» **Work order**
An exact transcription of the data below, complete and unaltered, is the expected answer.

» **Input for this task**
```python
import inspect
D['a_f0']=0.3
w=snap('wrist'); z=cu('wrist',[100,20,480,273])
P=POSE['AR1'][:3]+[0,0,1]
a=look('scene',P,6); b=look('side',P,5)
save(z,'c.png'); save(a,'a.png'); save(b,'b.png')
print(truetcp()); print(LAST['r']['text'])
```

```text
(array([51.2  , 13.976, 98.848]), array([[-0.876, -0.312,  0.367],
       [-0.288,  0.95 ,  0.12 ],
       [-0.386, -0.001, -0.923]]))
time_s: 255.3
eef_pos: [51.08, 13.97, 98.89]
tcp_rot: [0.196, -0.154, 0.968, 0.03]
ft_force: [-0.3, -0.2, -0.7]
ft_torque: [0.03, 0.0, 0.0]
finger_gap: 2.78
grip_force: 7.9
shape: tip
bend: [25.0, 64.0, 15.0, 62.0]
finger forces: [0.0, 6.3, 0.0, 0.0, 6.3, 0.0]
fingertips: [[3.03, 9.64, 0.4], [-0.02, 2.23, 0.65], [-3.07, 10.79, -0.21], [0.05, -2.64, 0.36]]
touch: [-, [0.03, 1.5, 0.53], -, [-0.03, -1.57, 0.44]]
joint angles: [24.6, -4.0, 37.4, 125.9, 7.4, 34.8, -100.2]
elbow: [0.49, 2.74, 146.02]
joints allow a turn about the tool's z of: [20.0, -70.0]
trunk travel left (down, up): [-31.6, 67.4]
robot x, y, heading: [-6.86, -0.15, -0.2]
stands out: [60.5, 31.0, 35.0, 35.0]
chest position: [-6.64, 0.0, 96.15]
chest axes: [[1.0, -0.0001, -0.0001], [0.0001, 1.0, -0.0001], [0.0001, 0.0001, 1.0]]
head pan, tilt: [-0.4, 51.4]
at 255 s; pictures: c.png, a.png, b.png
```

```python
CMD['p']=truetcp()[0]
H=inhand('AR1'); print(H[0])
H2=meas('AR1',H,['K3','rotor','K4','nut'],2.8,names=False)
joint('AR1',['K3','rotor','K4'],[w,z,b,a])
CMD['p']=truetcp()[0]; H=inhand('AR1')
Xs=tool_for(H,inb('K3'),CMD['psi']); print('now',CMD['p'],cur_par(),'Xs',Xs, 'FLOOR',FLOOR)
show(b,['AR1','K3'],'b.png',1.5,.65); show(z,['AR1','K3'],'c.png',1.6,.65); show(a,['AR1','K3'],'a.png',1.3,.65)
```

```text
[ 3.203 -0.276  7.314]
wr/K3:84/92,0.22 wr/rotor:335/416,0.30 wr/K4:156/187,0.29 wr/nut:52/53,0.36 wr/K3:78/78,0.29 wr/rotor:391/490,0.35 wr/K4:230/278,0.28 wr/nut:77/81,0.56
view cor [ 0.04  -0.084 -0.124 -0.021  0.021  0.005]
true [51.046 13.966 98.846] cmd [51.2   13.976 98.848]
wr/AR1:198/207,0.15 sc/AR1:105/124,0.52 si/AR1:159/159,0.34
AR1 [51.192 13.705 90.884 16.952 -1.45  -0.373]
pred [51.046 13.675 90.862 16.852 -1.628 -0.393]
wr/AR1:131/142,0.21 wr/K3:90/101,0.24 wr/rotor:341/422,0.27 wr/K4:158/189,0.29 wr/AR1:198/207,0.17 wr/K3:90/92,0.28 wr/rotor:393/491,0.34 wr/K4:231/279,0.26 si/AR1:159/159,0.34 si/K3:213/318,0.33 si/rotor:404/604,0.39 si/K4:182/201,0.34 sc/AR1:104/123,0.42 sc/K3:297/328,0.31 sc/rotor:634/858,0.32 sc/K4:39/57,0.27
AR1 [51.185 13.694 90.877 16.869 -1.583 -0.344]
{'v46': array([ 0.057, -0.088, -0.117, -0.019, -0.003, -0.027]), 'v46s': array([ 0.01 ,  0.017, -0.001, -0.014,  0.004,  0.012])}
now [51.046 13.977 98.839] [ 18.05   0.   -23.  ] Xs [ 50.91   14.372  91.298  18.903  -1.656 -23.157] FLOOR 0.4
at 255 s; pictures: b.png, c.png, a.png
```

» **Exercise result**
```python
import inspect
D['a_f0']=0.3
w=snap('wrist'); z=cu('wrist',[100,20,480,273])
P=POSE['AR1'][:3]+[0,0,1]
a=look('scene',P,6); b=look('side',P,5)
save(z,'c.png'); save(a,'a.png'); save(b,'b.png')
print(truetcp()); print(LAST['r']['text'])
```

```text
(array([51.2  , 13.976, 98.848]), array([[-0.876, -0.312,  0.367],
       [-0.288,  0.95 ,  0.12 ],
       [-0.386, -0.001, -0.923]]))
time_s: 255.3
eef_pos: [51.08, 13.97, 98.89]
tcp_rot: [0.196, -0.154, 0.968, 0.03]
ft_force: [-0.3, -0.2, -0.7]
ft_torque: [0.03, 0.0, 0.0]
finger_gap: 2.78
grip_force: 7.9
shape: tip
bend: [25.0, 64.0, 15.0, 62.0]
finger forces: [0.0, 6.3, 0.0, 0.0, 6.3, 0.0]
fingertips: [[3.03, 9.64, 0.4], [-0.02, 2.23, 0.65], [-3.07, 10.79, -0.21], [0.05, -2.64, 0.36]]
touch: [-, [0.03, 1.5, 0.53], -, [-0.03, -1.57, 0.44]]
joint angles: [24.6, -4.0, 37.4, 125.9, 7.4, 34.8, -100.2]
elbow: [0.49, 2.74, 146.02]
joints allow a turn about the tool's z of: [20.0, -70.0]
trunk travel left (down, up): [-31.6, 67.4]
robot x, y, heading: [-6.86, -0.15, -0.2]
stands out: [60.5, 31.0, 35.0, 35.0]
chest position: [-6.64, 0.0, 96.15]
chest axes: [[1.0, -0.0001, -0.0001], [0.0001, 1.0, -0.0001], [0.0001, 0.0001, 1.0]]
head pan, tilt: [-0.4, 51.4]
at 255 s; pictures: c.png, a.png, b.png
```

```python
CMD['p']=truetcp()[0]
H=inhand('AR1'); print(H[0])
H2=meas('AR1',H,['K3','rotor','K4','nut'],2.8,names=False)
joint('AR1',['K3','rotor','K4'],[w,z,b,a])
CMD['p']=truetcp()[0]; H=inhand('AR1')
Xs=tool_for(H,inb('K3'),CMD['psi']); print('now',CMD['p'],cur_par(),'Xs',Xs, 'FLOOR',FLOOR)
show(b,['AR1','K3'],'b.png',1.5,.65); show(z,['AR1','K3'],'c.png',1.6,.65); show(a,['AR1','K3'],'a.png',1.3,.65)
```

```text
[ 3.203 -0.276  7.314]
wr/K3:84/92,0.22 wr/rotor:335/416,0.30 wr/K4:156/187,0.29 wr/nut:52/53,0.36 wr/K3:78/78,0.29 wr/rotor:391/490,0.35 wr/K4:230/278,0.28 wr/nut:77/81,0.56
view cor [ 0.04  -0.084 -0.124 -0.021  0.021  0.005]
true [51.046 13.966 98.846] cmd [51.2   13.976 98.848]
wr/AR1:198/207,0.15 sc/AR1:105/124,0.52 si/AR1:159/159,0.34
AR1 [51.192 13.705 90.884 16.952 -1.45  -0.373]
pred [51.046 13.675 90.862 16.852 -1.628 -0.393]
wr/AR1:131/142,0.21 wr/K3:90/101,0.24 wr/rotor:341/422,0.27 wr/K4:158/189,0.29 wr/AR1:198/207,0.17 wr/K3:90/92,0.28 wr/rotor:393/491,0.34 wr/K4:231/279,0.26 si/AR1:159/159,0.34 si/K3:213/318,0.33 si/rotor:404/604,0.39 si/K4:182/201,0.34 sc/AR1:104/123,0.42 sc/K3:297/328,0.31 sc/rotor:634/858,0.32 sc/K4:39/57,0.27
AR1 [51.185 13.694 90.877 16.869 -1.583 -0.344]
{'v46': array([ 0.057, -0.088, -0.117, -0.019, -0.003, -0.027]), 'v46s': array([ 0.01 ,  0.017, -0.001, -0.014,  0.004,  0.012])}
now [51.046 13.977 98.839] [ 18.05   0.   -23.  ] Xs [ 50.91   14.372  91.298  18.903  -1.656 -23.157] FLOOR 0.4
at 255 s; pictures: b.png, c.png, a.png
```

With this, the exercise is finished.